Die Brüsseler Taxiunternehmen, die mit Personalmangel kämpfen, fordern die Uber-Fahrer auf, künftig als „richtige Taxifahrer” zu arbeiten. „Seit 2019 haben die Taxiunternehmen aufgrund der Corona-Krise viele Fahrer verloren und sehen sich daher mit einem erheblichen Mangel an Fahrpersonal konfrontiert. Sie sind bereit, die Uber-Fahrer kurzfristig mit einem Arbeitsvertrag, einem angemessenen Lohn und einer vorteilhaften Sozialversicherung einzustellen. Auf diese Weise werden die Kunden von Uber nicht im Stich gelassen.”
Das Versagen der Politik kommentiert das Taxigewerbe: „Die Brüsseler Regierung hat zu lange gewartet, um ihrer Verantwortung gerecht zu werden. Gegen Uber wurden noch nie wirksame Maßnahmen ergriffen, auch nicht nach einem weiteren Urteil des Berufungsgerichts im Januar. Seit Jahren war eine Reform nötig, und die Politiker haben einfach weggeschaut und die Situation aus dem Ruder laufen lassen.“
Das Argument von Uber, dass die Brüsseler Gesetzgebung von 1995 veraltet und daher nicht mehr anwendbar sei, ist falsch, meint die GTL. „Es müssen Anpassungen vorgenommen werden, die mehr den heutigen Bestellmöglichkeiten gerecht werden und eine dynamischere Preisgestaltung ermöglichen.”
Während die Politiker nie den politischen Mut hatten, den Betrieb von Uber in Brüssel und den umliegenden Gemeinden zu verurteilen, hat die Justiz nach langen Berufungsverfahren und vielen juristischen Machtspielen seitens Uber nun die Verstöße unterbunden.

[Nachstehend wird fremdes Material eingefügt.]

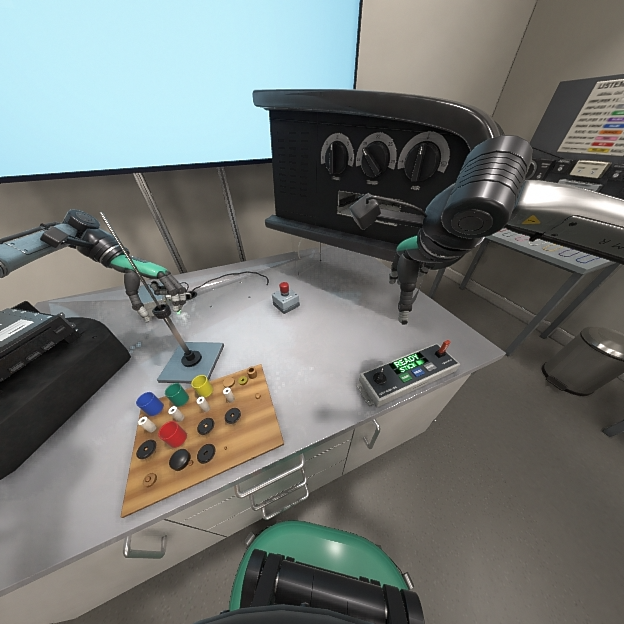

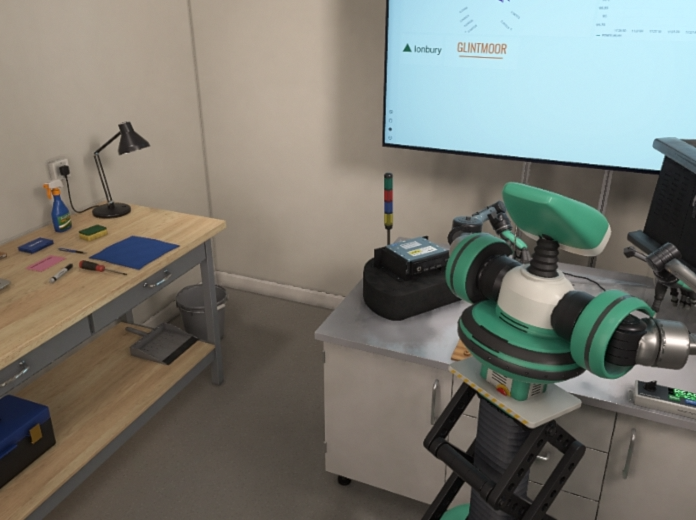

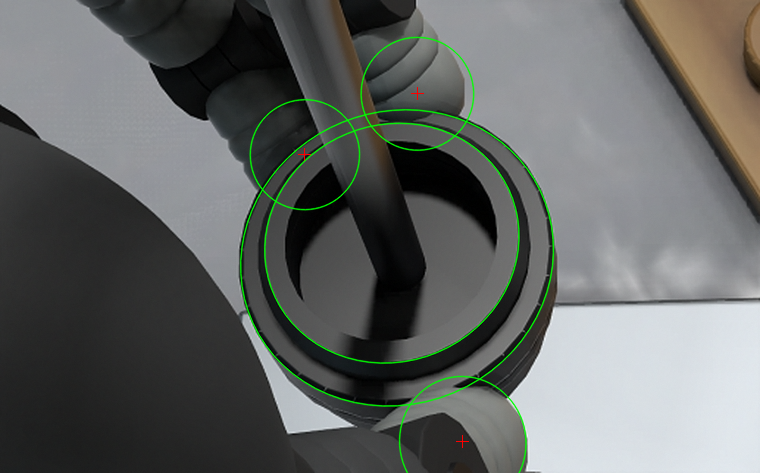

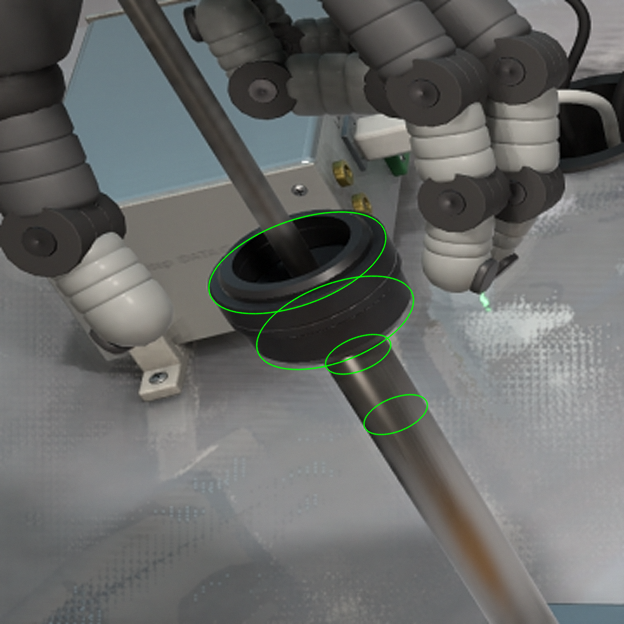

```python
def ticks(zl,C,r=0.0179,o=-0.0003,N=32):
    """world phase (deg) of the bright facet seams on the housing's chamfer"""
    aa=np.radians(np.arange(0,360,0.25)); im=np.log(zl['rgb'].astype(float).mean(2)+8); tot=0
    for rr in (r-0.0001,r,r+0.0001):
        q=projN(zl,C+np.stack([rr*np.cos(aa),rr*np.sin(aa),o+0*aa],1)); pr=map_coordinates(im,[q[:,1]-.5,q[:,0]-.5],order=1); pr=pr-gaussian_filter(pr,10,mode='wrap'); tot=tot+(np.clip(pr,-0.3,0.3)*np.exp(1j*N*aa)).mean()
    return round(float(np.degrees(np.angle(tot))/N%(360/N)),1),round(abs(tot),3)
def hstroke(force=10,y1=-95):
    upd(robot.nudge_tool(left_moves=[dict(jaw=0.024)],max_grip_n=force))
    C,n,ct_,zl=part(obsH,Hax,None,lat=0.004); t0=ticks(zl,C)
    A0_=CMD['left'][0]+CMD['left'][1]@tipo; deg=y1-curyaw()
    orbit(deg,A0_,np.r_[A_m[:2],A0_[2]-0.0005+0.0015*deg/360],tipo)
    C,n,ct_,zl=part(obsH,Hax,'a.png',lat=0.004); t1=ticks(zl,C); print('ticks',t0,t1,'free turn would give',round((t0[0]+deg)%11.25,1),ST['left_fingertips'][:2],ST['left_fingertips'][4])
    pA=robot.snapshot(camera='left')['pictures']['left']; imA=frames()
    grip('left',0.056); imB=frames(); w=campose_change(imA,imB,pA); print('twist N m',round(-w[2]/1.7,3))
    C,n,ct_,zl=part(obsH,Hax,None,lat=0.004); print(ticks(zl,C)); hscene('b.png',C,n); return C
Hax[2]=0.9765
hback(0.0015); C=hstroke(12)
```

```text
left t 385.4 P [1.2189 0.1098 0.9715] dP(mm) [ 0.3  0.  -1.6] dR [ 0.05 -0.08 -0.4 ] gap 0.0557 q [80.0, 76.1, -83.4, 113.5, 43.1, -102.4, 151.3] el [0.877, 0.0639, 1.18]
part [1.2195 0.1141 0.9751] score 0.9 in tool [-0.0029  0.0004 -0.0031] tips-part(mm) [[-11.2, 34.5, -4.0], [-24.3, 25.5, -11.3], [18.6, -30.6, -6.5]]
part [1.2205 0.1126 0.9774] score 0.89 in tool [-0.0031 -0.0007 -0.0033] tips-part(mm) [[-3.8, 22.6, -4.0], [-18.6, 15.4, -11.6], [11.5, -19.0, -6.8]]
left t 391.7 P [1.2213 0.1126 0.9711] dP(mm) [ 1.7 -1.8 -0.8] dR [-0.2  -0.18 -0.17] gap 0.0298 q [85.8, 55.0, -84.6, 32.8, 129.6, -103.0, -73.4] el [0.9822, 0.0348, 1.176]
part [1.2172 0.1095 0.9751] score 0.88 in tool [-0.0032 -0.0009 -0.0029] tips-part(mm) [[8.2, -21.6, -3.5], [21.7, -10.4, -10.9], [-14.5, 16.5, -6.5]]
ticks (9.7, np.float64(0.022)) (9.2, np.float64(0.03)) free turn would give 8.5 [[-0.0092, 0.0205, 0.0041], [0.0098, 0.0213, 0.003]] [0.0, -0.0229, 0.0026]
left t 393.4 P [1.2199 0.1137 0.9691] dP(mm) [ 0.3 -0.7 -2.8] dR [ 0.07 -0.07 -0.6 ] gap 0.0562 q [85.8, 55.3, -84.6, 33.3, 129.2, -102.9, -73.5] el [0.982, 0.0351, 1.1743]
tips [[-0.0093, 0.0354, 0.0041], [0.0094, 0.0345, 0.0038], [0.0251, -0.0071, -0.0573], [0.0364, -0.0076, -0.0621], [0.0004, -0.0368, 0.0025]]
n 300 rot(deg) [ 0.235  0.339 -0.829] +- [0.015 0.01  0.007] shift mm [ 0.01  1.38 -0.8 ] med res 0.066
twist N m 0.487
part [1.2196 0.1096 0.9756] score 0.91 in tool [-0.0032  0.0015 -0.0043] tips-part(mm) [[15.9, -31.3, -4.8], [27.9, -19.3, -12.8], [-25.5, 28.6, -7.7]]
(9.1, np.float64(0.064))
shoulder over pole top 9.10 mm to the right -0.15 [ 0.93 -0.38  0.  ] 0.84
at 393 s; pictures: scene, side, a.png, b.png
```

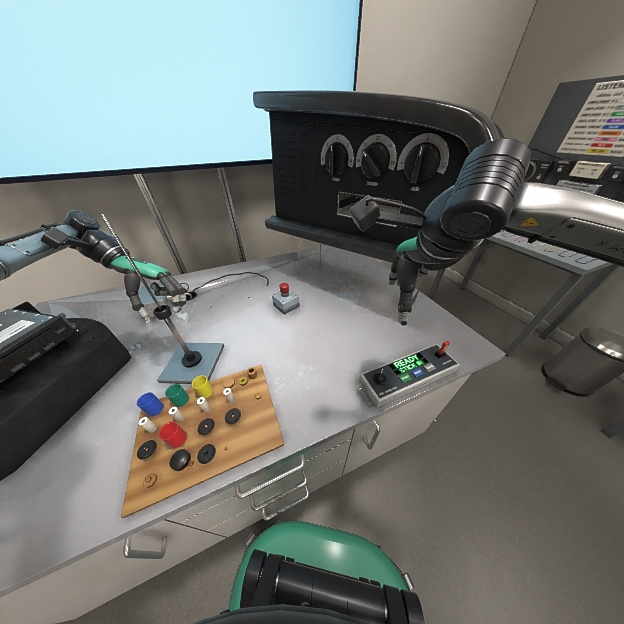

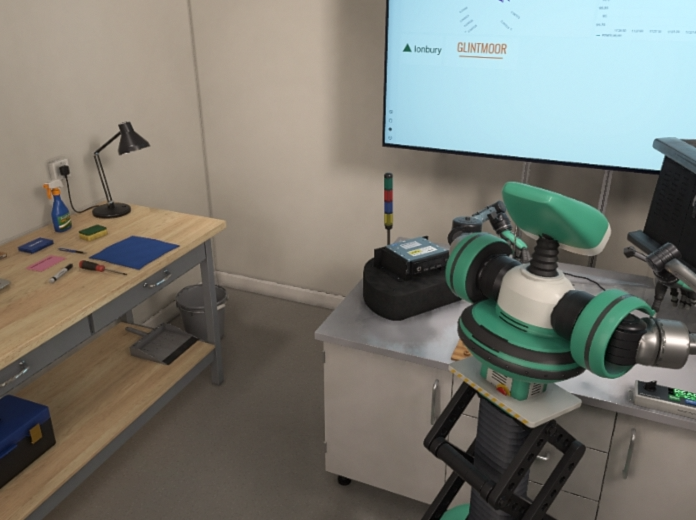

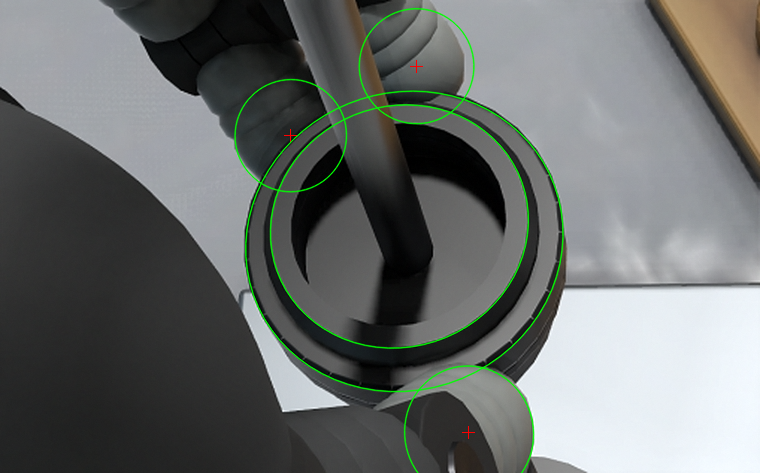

Um die administrative Gliederung Belgiens nachzuvollziehen, kann man sich das Land, offiziell eine Erbmonarchie, wie eine Art „Bundesrepublik” mit nur drei „Bundesländern” vorstellen, genannt Regionen, wobei die kleinste Region Brüssel-Hauptstadt mit nur 19 Gemeinden ist (Ministerpräsident: Rudi Vervoort). Zudem leben in den beiden großen Regionen unterschiedliche Bevölkerungsgruppen mit verschiedenen Sprachen: im flämischen Norden (Flandern mit den Großstädten Antwerpen, Gent, Brügge und Löwen) die Flamen, die niederländisch sprechen, und im wallonischen Süden (Wallonien oder die Wallonie mit den Großstädten Charleroi, Lüttich und Namur) die Wallonen, die französisch sprechen, sowie eine deutschsprachige Gruppe. Die Region Brüssel-Hauptstadt (mit Brüssel, Schaarbeek und Anderlecht) liegt im Süden Flanderns, ist aber mehrheitlich französischsprachig.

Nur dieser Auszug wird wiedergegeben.